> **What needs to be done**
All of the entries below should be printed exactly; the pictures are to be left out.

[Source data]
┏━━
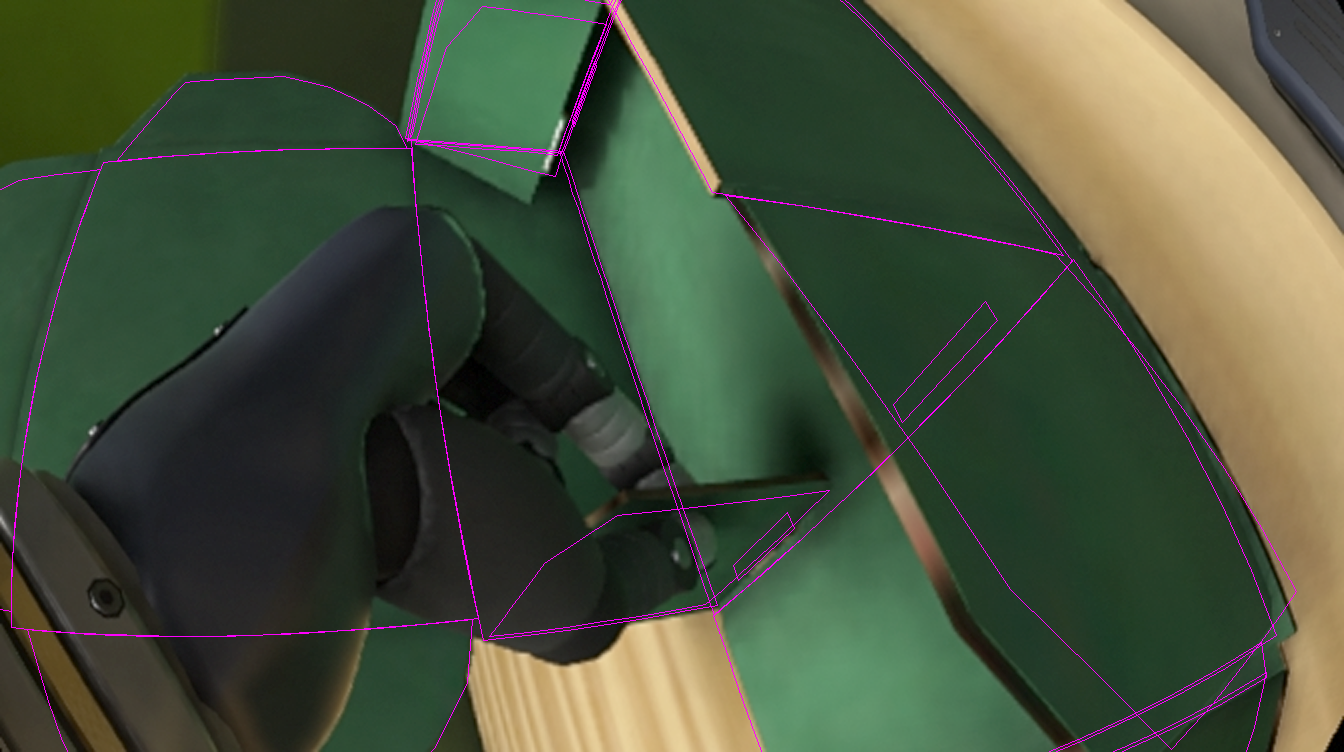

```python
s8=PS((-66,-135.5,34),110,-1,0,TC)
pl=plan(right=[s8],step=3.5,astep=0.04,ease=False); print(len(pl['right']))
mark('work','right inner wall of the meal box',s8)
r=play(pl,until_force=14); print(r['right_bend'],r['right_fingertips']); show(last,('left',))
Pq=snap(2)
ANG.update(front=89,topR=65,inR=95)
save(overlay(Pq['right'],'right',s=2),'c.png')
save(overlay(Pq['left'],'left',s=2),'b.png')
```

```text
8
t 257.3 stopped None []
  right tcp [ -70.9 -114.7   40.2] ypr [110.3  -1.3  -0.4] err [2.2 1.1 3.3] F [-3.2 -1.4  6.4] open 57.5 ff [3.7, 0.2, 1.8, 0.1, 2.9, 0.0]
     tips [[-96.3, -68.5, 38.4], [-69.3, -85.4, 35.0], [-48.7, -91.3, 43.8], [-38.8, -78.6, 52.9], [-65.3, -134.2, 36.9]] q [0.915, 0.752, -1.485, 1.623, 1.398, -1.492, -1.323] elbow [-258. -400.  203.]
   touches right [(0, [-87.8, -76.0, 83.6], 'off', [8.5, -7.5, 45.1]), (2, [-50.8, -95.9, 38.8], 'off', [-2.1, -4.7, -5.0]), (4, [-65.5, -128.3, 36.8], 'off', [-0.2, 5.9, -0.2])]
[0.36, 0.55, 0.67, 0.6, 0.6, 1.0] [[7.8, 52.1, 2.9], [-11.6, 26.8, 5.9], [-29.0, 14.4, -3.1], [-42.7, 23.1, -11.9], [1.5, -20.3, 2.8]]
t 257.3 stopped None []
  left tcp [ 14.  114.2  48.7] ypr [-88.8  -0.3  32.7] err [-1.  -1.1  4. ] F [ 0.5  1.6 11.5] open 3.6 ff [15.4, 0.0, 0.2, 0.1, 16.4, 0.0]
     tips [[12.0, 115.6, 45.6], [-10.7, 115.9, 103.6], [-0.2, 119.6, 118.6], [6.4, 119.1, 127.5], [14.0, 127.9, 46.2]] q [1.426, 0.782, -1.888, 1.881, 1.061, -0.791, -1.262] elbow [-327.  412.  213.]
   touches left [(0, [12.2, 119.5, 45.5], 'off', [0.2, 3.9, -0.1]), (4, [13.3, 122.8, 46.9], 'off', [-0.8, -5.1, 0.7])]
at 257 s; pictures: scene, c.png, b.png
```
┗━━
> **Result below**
```python
s8=PS((-66,-135.5,34),110,-1,0,TC)
pl=plan(right=[s8],step=3.5,astep=0.04,ease=False); print(len(pl['right']))
mark('work','right inner wall of the meal box',s8)
r=play(pl,until_force=14); print(r['right_bend'],r['right_fingertips']); show(last,('left',))
Pq=snap(2)
ANG.update(front=89,topR=65,inR=95)
save(overlay(Pq['right'],'right',s=2),'c.png')
save(overlay(Pq['left'],'left',s=2),'b.png')
```

```text
8
t 257.3 stopped None []
  right tcp [ -70.9 -114.7   40.2] ypr [110.3  -1.3  -0.4] err [2.2 1.1 3.3] F [-3.2 -1.4  6.4] open 57.5 ff [3.7, 0.2, 1.8, 0.1, 2.9, 0.0]
     tips [[-96.3, -68.5, 38.4], [-69.3, -85.4, 35.0], [-48.7, -91.3, 43.8], [-38.8, -78.6, 52.9], [-65.3, -134.2, 36.9]] q [0.915, 0.752, -1.485, 1.623, 1.398, -1.492, -1.323] elbow [-258. -400.  203.]
   touches right [(0, [-87.8, -76.0, 83.6], 'off', [8.5, -7.5, 45.1]), (2, [-50.8, -95.9, 38.8], 'off', [-2.1, -4.7, -5.0]), (4, [-65.5, -128.3, 36.8], 'off', [-0.2, 5.9, -0.2])]
[0.36, 0.55, 0.67, 0.6, 0.6, 1.0] [[7.8, 52.1, 2.9], [-11.6, 26.8, 5.9], [-29.0, 14.4, -3.1], [-42.7, 23.1, -11.9], [1.5, -20.3, 2.8]]
t 257.3 stopped None []
  left tcp [ 14.  114.2  48.7] ypr [-88.8  -0.3  32.7] err [-1.  -1.1  4. ] F [ 0.5  1.6 11.5] open 3.6 ff [15.4, 0.0, 0.2, 0.1, 16.4, 0.0]
     tips [[12.0, 115.6, 45.6], [-10.7, 115.9, 103.6], [-0.2, 119.6, 118.6], [6.4, 119.1, 127.5], [14.0, 127.9, 46.2]] q [1.426, 0.782, -1.888, 1.881, 1.061, -0.791, -1.262] elbow [-327.  412.  213.]
   touches left [(0, [12.2, 119.5, 45.5], 'off', [0.2, 3.9, -0.1]), (4, [13.3, 122.8, 46.9], 'off', [-0.8, -5.1, 0.7])]
at 257 s; pictures: scene, c.png, b.png
```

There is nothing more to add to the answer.